Welcome to slashdot, Quaoar. I thought it would take ages for the outer solar system to get online.
Actually, the mistake about Pluto is not understood at this level. The effect it has on Neptune's orbit depends on Pluto's mass but not Neptune's mass (because, essentially, all things fall at the same rate). At the moment, the fact that Pluto was found roughly where a ninth planet was expected is considered by most astronomers to be a huge coincidence.
If these things made up the "dark matter" then it wouldn't be dark -- these objects (it might not be clear from the article) were found because they emit strongly in the infrared. In short, they can't make up the majority of the dark matter, either observationally or theoretically. Good idea, though.

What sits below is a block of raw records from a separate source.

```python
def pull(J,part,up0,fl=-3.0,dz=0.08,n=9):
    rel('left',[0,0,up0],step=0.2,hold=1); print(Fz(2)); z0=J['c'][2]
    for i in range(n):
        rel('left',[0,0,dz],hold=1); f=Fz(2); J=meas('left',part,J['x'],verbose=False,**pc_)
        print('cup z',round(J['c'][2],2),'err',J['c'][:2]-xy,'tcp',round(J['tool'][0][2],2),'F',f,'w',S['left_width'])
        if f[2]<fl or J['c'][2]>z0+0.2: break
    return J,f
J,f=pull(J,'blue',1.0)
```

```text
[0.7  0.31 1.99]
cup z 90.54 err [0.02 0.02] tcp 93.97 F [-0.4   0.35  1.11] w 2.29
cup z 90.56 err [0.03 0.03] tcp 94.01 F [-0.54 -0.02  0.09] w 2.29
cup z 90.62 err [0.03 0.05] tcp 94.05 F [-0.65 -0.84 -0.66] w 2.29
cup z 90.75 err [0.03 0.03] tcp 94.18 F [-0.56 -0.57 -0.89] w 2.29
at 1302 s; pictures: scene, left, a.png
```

That's correct, though the MACHO experiment places its best limits on much more massive objects than Jupiters; for now it is conceivable that such objects could be a significant part of the dark matter. OTOH, there is no way (without huge modifications to what we know about the early universe) to make the majority of the dark matter anything (dust, rocks, planetesimals, planets, brown dwarfs, white dwarfs, neutron stars) that are made from atoms; we now know that the atomic component of the Universe must be only a few percent of the total. So though these could be part of the dark matter, they can't be all of it.
I didn't RTFA, but a thorassic surgeon I know told me that using a waldo in lung surgery can be very useful, because the machinery can scale down your motions, making it possible to perform extremely precise, tiny cuts and stitches, etc; for some operations a waldo is indispensible, apparently. I have to admit that this doesn't have much to say about the idea of remote operation, but I, for one, will welcome our scalpel-wielding aluminum overlords when I need some surgery.

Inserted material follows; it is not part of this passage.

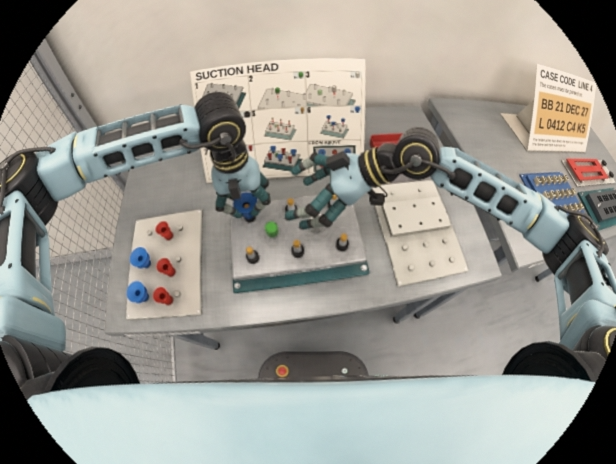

If you are more of a hardware hacker (and less of a kid), check out the handyboard, which is a robotics platform used in may robotics classes at the tertiary level. It is super flexible and fun.
I agree -- the article says that the signal can be transmitted "over the internet" but isn't that just the same as transmitting any white noise source over the internet, without the expense of a radio observatory?
I think they are forgetting that (for some deranged part of our society), creating Linux was fun. Will translating orders for toilet paper for the Iraqi National Guard mess hall be fun too? Only if you can write your translation as a perl poem!
Celebration!? That's the best song ever recorded, bar none!
FWIW, I have had very good experiences running postgres in astronomy applications, including for of order millions of galaxies with of order hundreds of attributes in the Sloan Digital Sky Survey. For scientific applications, open-source is a must, because (a) you have to be sure that the db is doing what you think it is, (b) you have to be able to rely on support or self-maintainance into the asymptotic future, and (c) (usually) you end up having to make small customizations.
Point (b) is especially big: in the Sloan Survey early days we had a proprietary database with our only copy of some of our data; when the company went belly-up (I think is was Objectivity), our data was effectively "encrypted" in whatever proprietary internal format was used by Objectivity and we had no way to reverse-engineer it, and no-one to call.
On point (c), try calling Oracle or Microsoft and asking for customizations that astronomers want. Evidently they don't consider us an important part of their market!?